Concerning cultural competency, Lucita – 26 and from Mexico – told me, Doctors should try to make a cultural bridge with the Hispanic people. If any of them would say just 1 or 2 words in Spanish. Even if they just speak 2 words, I will feel much better, just because they try to use words to connect with us.
In populating their therapeutic landscapes with doctors who treated them with patience and respect, interviewees thought it was important both to avoid rude doctors – or counter their rudeness – and to actively seek kind and culturally competent care. In regard to the latter, a significant portion of the women I interviewed knew to avoid a certain large public hospital in Atlanta because it has a reputation for treating immigrants poorly, even if the service is relatively affordable. However, in being constrained by so many other factors, interviewees did not have the freedom to “shop around” for the perfect doctor. Instead many of them used boldness to, in a sense, demand respect and attention when they felt they weren’t receiving it. Many women proudly told me stories about how they stood up to doctors, which resulted in receiving better care. Dyanara, a 38-year-old mother of 3 from Mexico, described how she did this when she insisted on another nurse after the first nurse could not get a needle in her vein to draw blood during an appointment: When I was in for the cesarean, she [the nurse] pinched me here twice [trying to insert a needle]. I was working for a doctor and I learned how to do it [draw blood] in Mexico. I was telling her, “You’re wrong, you’re wrong.” And she told me, “Who has studied – you or me?” And I told her, “No, you don’t do it. Too many mistakes. Another nurse.” And I didn’t allow her. I already fight with the pediatrician – and he’s Hispanic, but he was very mean to me so now when he sees me, he’s, ‘Hi my lady – blah, blah, blah,’ and I’m sure he used to be ‘This woman!’ But that’s when I fight and defend myself and now he treats me with respect.
In light of the poor treatment the women I spoke with faced, it is evident how the therapeutic – in this case, receiving good medical care – can coexist with the non-therapeutic – in this case, the fear, mistreatment, and mental anguish that resulted.

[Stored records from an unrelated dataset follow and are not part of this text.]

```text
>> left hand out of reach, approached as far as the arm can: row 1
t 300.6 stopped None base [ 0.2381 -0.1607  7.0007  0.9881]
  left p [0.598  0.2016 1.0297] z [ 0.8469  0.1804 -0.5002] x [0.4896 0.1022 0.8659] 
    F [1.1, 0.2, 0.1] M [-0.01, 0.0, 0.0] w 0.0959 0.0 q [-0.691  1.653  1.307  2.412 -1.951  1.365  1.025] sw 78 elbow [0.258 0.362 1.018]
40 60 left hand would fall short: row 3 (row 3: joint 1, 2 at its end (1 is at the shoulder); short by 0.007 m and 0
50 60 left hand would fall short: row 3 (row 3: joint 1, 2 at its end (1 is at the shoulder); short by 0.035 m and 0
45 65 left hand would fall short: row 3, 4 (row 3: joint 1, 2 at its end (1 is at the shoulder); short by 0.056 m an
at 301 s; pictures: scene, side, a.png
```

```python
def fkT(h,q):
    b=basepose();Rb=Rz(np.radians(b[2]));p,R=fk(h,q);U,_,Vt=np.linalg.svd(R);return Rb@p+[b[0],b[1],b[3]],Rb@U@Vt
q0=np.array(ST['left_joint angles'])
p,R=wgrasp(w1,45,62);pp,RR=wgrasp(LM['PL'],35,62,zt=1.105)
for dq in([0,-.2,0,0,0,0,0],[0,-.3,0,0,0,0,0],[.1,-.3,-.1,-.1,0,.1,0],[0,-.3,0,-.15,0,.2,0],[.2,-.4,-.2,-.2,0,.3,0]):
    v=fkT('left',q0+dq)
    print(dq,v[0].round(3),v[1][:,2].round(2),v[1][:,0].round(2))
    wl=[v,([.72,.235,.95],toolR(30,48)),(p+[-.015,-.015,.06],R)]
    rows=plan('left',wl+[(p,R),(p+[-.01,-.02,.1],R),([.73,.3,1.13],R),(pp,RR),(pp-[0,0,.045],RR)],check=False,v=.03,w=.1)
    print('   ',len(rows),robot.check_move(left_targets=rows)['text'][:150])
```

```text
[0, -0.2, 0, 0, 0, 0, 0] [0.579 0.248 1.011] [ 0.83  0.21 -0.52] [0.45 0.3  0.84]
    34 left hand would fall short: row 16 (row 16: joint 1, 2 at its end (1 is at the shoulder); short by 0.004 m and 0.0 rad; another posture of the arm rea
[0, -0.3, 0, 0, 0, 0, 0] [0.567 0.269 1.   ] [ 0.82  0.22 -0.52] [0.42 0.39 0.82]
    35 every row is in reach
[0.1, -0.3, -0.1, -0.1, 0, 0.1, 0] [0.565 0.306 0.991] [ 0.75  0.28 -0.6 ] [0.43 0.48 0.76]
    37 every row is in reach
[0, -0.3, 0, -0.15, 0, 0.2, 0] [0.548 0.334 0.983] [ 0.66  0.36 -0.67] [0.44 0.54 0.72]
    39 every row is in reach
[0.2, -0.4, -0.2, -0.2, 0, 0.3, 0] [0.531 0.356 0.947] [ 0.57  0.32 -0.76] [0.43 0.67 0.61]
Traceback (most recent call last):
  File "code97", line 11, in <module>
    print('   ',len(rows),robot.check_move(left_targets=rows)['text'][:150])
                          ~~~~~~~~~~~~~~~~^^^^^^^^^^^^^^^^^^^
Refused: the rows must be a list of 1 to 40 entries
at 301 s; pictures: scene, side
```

When these 2 things intermingle, a therapeutic landscape might be beneficial in the health sense but actually detrimental in a psychological and social sense, harkening back to Baer and Gesler’s 22 notion that therapeutic landscapes contain aspects that are not positive. However, many interviewees sought to reconcile the duality of the therapeutic and the non-therapeutic by seeking out doctors who would be kind, as well as exerting boldness and pushing back against doctors who were not.
Familiarity and Security
As is common with first-generation immigrants, the women I spoke with blended health care modalities from both their home countries and receiving communities.49,54 Interviewees communicated with family, friends, and health professionals from their home countries to obtain health knowledge and sometimes even medicine itself (before it became unlawful to do so), which was more affordable. Anita, who had no kids and was from Mexico, explained, I used to receive medicine like that [by mail], but now my mother cannot send me unless it’s with a person and the person is to have – at the airport – the prescription. Before, my mom, she sent me FedEx – now you cannot by FedEx.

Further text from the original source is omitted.